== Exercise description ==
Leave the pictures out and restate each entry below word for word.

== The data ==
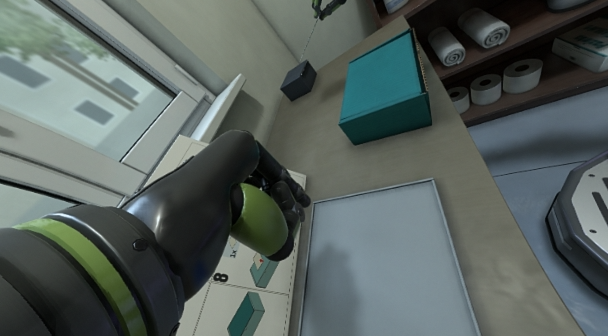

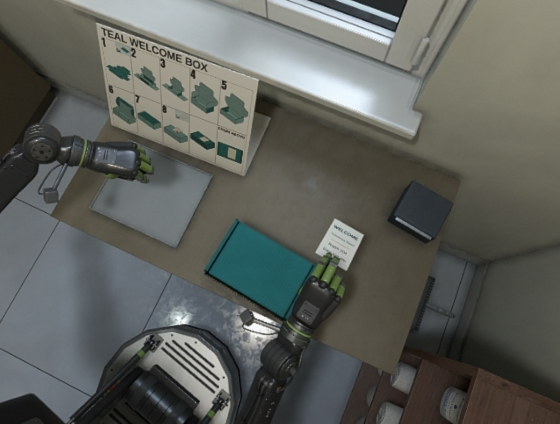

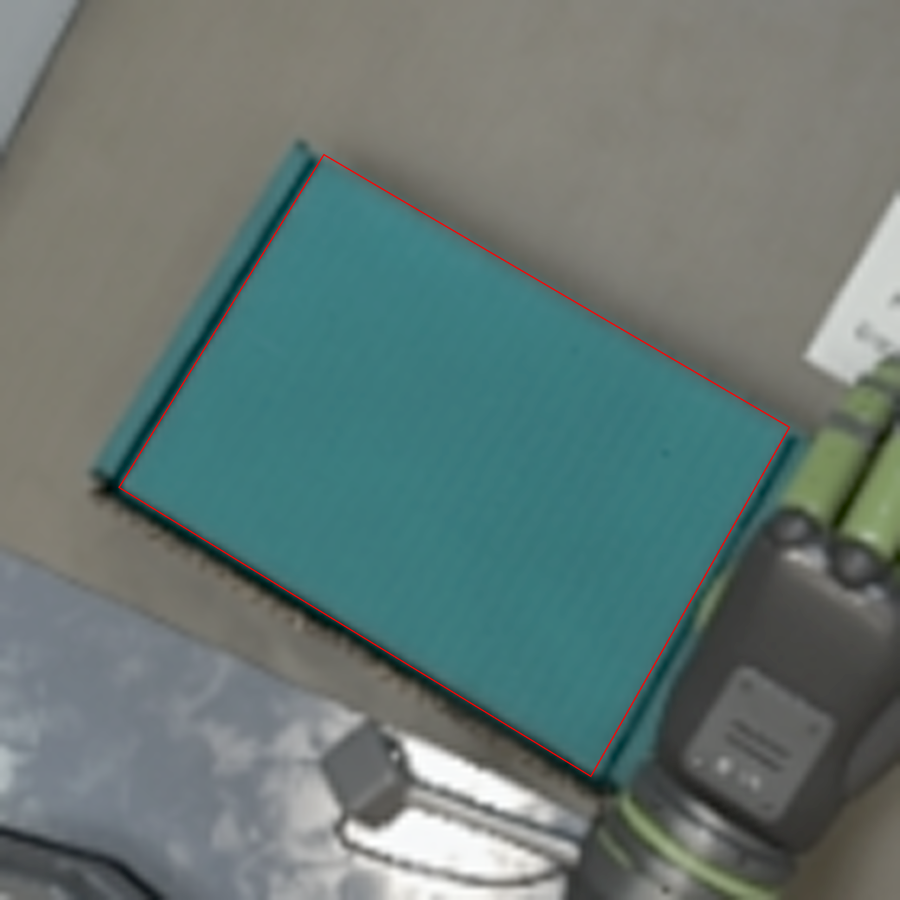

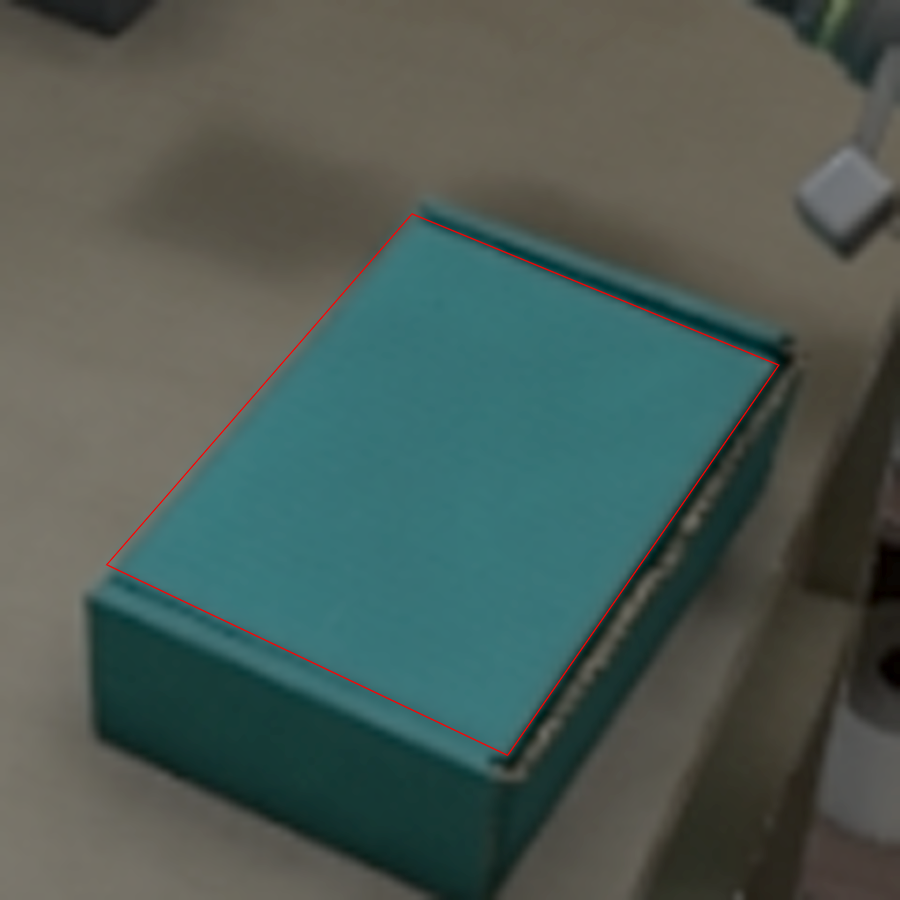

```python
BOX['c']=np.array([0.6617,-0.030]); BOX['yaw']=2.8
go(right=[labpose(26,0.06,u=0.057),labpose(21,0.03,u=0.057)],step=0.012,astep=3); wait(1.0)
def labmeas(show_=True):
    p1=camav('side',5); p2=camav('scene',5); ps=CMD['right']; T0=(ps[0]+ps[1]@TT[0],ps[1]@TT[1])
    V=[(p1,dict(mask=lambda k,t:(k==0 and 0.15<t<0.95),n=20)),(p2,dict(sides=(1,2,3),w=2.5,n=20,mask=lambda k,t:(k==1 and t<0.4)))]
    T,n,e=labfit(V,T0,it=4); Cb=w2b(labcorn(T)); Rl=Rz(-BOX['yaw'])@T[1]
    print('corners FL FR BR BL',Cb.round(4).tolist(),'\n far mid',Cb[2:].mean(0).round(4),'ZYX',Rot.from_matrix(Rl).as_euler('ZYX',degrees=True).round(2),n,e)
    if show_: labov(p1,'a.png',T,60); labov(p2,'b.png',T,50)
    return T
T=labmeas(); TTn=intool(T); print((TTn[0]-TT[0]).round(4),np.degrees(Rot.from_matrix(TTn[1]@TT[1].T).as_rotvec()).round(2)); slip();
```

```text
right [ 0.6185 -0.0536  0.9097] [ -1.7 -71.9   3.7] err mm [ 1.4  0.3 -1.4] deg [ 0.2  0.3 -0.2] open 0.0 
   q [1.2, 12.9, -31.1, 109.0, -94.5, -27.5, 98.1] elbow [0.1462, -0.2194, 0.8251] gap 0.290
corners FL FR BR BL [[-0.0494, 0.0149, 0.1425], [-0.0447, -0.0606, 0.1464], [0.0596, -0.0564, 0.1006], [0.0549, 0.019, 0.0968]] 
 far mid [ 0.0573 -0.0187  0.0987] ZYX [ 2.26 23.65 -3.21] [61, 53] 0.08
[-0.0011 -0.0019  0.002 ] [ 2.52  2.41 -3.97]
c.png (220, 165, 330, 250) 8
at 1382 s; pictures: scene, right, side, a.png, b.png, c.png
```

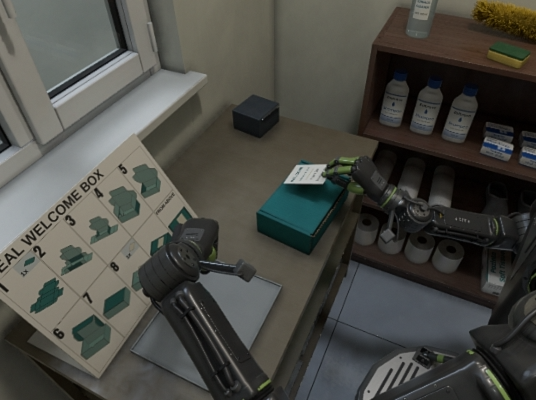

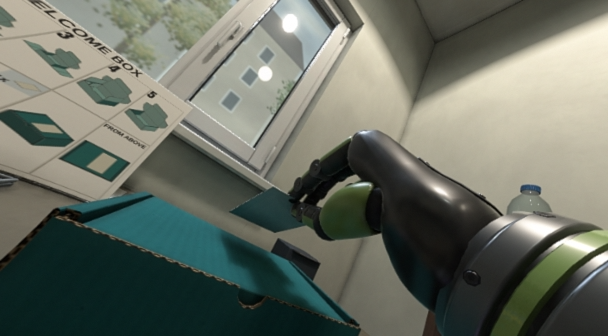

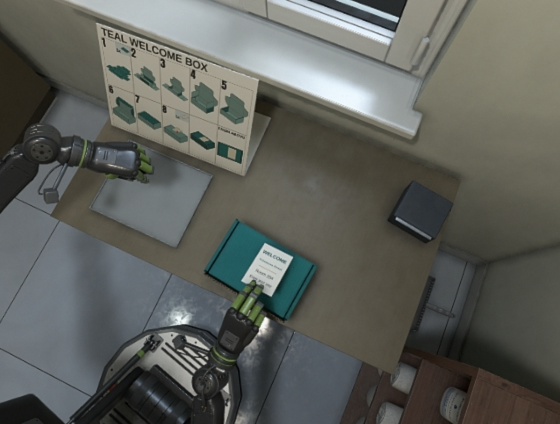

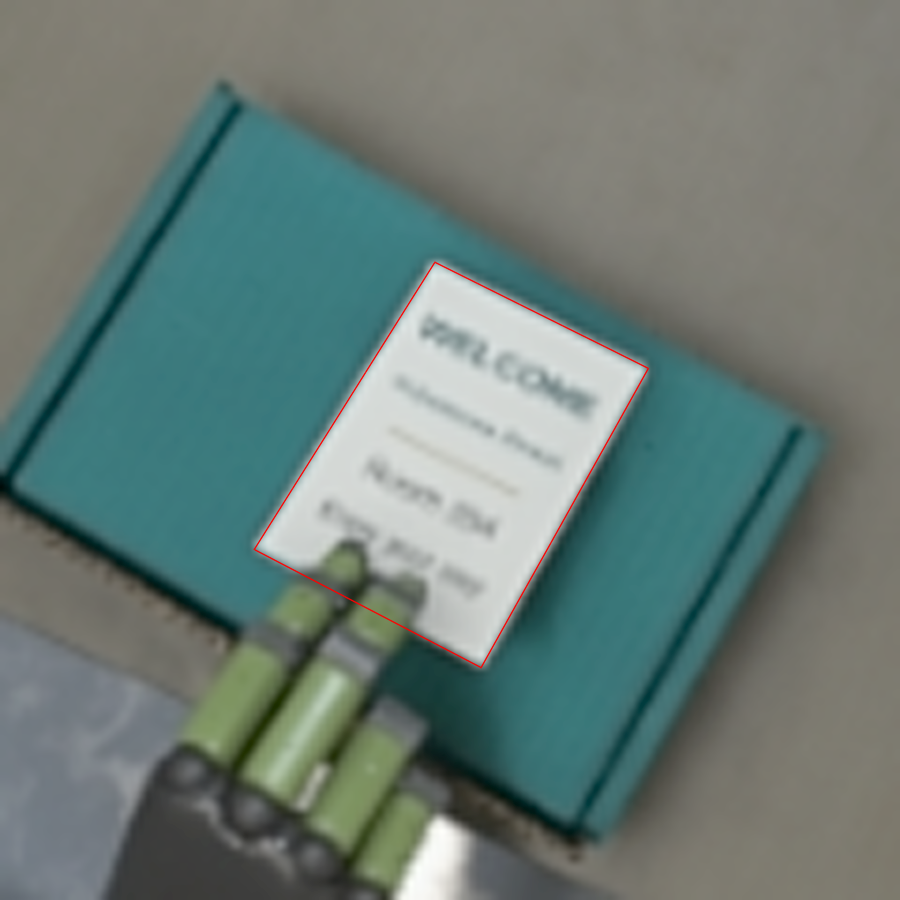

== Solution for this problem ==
```python
BOX['c']=np.array([0.6617,-0.030]); BOX['yaw']=2.8
go(right=[labpose(26,0.06,u=0.057),labpose(21,0.03,u=0.057)],step=0.012,astep=3); wait(1.0)
def labmeas(show_=True):
    p1=camav('side',5); p2=camav('scene',5); ps=CMD['right']; T0=(ps[0]+ps[1]@TT[0],ps[1]@TT[1])
    V=[(p1,dict(mask=lambda k,t:(k==0 and 0.15<t<0.95),n=20)),(p2,dict(sides=(1,2,3),w=2.5,n=20,mask=lambda k,t:(k==1 and t<0.4)))]
    T,n,e=labfit(V,T0,it=4); Cb=w2b(labcorn(T)); Rl=Rz(-BOX['yaw'])@T[1]
    print('corners FL FR BR BL',Cb.round(4).tolist(),'\n far mid',Cb[2:].mean(0).round(4),'ZYX',Rot.from_matrix(Rl).as_euler('ZYX',degrees=True).round(2),n,e)
    if show_: labov(p1,'a.png',T,60); labov(p2,'b.png',T,50)
    return T
T=labmeas(); TTn=intool(T); print((TTn[0]-TT[0]).round(4),np.degrees(Rot.from_matrix(TTn[1]@TT[1].T).as_rotvec()).round(2)); slip();
```

```text
right [ 0.6185 -0.0536  0.9097] [ -1.7 -71.9   3.7] err mm [ 1.4  0.3 -1.4] deg [ 0.2  0.3 -0.2] open 0.0 
   q [1.2, 12.9, -31.1, 109.0, -94.5, -27.5, 98.1] elbow [0.1462, -0.2194, 0.8251] gap 0.290
corners FL FR BR BL [[-0.0494, 0.0149, 0.1425], [-0.0447, -0.0606, 0.1464], [0.0596, -0.0564, 0.1006], [0.0549, 0.019, 0.0968]] 
 far mid [ 0.0573 -0.0187  0.0987] ZYX [ 2.26 23.65 -3.21] [61, 53] 0.08
[-0.0011 -0.0019  0.002 ] [ 2.52  2.41 -3.97]
c.png (220, 165, 330, 250) 8
at 1382 s; pictures: scene, right, side, a.png, b.png, c.png
```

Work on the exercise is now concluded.